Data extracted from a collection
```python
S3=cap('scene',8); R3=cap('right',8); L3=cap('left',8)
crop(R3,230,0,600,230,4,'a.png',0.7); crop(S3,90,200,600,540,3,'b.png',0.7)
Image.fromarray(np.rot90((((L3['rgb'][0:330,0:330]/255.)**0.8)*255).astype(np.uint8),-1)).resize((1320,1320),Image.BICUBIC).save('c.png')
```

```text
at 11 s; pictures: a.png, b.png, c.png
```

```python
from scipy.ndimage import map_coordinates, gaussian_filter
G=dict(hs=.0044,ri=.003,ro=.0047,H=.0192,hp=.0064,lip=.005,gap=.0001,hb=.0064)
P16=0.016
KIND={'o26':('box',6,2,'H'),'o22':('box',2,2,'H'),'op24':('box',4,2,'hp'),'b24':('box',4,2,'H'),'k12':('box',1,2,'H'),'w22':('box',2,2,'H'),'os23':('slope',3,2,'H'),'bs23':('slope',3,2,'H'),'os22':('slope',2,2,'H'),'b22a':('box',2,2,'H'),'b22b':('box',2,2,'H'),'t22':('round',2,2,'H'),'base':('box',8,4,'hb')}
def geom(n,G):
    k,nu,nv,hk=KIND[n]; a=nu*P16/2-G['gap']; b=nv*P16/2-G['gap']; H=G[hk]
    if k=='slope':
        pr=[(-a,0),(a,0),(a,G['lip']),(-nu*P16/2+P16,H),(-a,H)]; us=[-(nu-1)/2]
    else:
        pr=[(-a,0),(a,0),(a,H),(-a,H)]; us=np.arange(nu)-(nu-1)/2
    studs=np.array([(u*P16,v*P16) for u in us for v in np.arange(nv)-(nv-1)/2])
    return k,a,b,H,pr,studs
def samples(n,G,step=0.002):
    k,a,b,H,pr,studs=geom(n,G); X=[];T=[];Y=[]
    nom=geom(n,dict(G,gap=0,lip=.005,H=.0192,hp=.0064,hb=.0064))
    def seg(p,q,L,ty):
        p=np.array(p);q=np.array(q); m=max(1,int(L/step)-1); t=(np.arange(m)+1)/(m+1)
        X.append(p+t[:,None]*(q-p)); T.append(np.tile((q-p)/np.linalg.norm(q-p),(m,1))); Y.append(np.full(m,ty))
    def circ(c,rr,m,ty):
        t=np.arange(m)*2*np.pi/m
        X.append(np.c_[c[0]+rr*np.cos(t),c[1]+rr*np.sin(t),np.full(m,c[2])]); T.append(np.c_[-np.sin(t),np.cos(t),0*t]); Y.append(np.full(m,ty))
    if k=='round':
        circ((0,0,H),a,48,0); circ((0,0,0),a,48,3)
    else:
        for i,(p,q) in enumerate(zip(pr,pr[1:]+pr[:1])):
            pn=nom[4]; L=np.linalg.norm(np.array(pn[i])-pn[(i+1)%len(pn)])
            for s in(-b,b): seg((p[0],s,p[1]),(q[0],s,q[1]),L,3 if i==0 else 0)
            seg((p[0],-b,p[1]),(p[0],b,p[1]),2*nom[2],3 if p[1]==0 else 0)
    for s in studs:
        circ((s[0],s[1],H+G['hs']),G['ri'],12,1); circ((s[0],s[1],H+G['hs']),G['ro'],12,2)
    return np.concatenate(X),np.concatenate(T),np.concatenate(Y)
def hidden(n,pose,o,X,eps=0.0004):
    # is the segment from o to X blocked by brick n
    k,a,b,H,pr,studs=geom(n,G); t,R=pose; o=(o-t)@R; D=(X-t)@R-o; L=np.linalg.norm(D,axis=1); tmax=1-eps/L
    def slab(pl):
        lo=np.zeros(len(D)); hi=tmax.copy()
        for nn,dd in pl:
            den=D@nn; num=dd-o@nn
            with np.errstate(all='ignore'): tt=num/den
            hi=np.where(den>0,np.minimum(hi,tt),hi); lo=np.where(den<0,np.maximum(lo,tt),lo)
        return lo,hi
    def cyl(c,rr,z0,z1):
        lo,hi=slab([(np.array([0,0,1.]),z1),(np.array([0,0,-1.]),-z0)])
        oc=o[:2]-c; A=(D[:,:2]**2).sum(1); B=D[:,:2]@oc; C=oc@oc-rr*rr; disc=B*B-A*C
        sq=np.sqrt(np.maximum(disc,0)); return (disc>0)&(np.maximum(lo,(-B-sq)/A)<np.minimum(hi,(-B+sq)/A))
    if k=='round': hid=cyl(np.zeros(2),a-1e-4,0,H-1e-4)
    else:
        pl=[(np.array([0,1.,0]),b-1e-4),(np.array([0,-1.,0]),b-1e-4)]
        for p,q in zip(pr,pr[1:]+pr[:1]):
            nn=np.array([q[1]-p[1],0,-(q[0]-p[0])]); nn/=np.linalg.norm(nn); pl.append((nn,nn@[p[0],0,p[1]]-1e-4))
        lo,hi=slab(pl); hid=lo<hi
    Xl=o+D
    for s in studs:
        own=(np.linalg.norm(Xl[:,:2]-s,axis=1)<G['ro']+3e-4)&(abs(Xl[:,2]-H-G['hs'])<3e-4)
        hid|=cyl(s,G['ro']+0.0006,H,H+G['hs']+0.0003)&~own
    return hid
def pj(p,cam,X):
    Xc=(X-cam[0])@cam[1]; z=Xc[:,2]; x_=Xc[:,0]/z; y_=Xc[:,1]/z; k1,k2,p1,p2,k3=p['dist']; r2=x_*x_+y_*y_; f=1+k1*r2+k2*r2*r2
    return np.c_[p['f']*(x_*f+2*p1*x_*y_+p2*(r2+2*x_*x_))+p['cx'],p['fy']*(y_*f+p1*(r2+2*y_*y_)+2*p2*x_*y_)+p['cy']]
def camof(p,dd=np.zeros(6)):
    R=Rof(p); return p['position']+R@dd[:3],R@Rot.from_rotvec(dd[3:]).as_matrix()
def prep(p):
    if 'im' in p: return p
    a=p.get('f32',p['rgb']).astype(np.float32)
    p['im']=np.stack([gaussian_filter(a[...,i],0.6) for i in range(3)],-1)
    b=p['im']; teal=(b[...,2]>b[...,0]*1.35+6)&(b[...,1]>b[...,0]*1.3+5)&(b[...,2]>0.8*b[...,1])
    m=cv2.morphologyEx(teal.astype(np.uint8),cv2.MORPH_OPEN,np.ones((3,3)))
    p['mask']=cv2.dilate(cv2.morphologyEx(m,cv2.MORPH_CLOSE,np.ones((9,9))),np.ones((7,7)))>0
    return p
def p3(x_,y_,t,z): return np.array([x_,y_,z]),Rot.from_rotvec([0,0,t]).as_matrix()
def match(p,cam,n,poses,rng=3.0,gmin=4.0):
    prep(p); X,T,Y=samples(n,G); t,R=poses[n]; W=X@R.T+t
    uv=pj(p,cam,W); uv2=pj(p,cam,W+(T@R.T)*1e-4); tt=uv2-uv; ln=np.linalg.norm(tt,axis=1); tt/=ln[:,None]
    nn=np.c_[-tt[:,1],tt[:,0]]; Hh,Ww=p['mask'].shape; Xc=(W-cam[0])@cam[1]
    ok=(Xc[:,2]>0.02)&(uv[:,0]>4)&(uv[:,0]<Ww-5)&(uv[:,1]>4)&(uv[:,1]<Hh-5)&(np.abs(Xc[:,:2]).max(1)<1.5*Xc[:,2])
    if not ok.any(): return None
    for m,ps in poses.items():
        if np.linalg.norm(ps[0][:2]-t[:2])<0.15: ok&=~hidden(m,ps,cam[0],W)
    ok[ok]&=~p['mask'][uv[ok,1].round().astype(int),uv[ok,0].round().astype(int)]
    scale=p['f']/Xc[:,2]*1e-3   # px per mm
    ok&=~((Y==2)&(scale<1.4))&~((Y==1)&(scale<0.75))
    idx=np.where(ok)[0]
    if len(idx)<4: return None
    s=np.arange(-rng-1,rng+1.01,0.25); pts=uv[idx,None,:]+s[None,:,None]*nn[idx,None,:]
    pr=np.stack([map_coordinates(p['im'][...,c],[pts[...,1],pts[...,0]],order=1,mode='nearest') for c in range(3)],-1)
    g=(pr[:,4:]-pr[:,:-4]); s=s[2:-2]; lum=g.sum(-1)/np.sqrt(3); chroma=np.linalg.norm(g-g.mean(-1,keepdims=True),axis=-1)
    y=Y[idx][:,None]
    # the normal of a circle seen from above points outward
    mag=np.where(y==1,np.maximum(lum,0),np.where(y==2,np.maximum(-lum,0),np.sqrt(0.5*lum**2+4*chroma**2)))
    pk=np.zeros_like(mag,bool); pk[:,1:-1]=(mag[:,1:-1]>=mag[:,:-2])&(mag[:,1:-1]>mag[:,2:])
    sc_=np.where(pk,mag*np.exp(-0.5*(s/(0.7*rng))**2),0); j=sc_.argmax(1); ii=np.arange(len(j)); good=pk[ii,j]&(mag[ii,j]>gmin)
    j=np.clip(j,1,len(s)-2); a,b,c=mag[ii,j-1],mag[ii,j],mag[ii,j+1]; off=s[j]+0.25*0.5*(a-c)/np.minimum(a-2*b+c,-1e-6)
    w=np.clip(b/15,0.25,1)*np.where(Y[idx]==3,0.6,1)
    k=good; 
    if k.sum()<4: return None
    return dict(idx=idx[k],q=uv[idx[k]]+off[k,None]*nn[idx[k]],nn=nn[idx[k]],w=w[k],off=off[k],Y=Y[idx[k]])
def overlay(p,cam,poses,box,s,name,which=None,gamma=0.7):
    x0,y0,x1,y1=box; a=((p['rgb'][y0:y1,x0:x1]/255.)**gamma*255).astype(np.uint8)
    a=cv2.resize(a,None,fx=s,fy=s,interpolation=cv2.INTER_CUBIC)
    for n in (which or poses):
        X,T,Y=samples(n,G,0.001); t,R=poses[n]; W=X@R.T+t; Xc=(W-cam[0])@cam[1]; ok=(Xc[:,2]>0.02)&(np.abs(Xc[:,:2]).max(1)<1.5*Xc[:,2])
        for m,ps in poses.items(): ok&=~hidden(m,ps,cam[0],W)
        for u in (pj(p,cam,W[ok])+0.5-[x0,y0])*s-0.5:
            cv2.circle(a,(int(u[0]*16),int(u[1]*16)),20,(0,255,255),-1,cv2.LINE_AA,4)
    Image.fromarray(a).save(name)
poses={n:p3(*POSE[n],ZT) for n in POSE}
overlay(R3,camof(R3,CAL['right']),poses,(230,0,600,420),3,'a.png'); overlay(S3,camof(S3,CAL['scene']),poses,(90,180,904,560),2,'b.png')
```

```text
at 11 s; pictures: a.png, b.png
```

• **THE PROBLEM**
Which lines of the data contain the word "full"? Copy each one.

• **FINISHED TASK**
        X.append(p+t[:,None]*(q-p)); T.append(np.tile((q-p)/np.linalg.norm(q-p),(m,1))); Y.append(np.full(m,ty))
        X.append(np.c_[c[0]+rr*np.cos(t),c[1]+rr*np.sin(t),np.full(m,c[2])]); T.append(np.c_[-np.sin(t),np.cos(t),0*t]); Y.append(np.full(m,ty))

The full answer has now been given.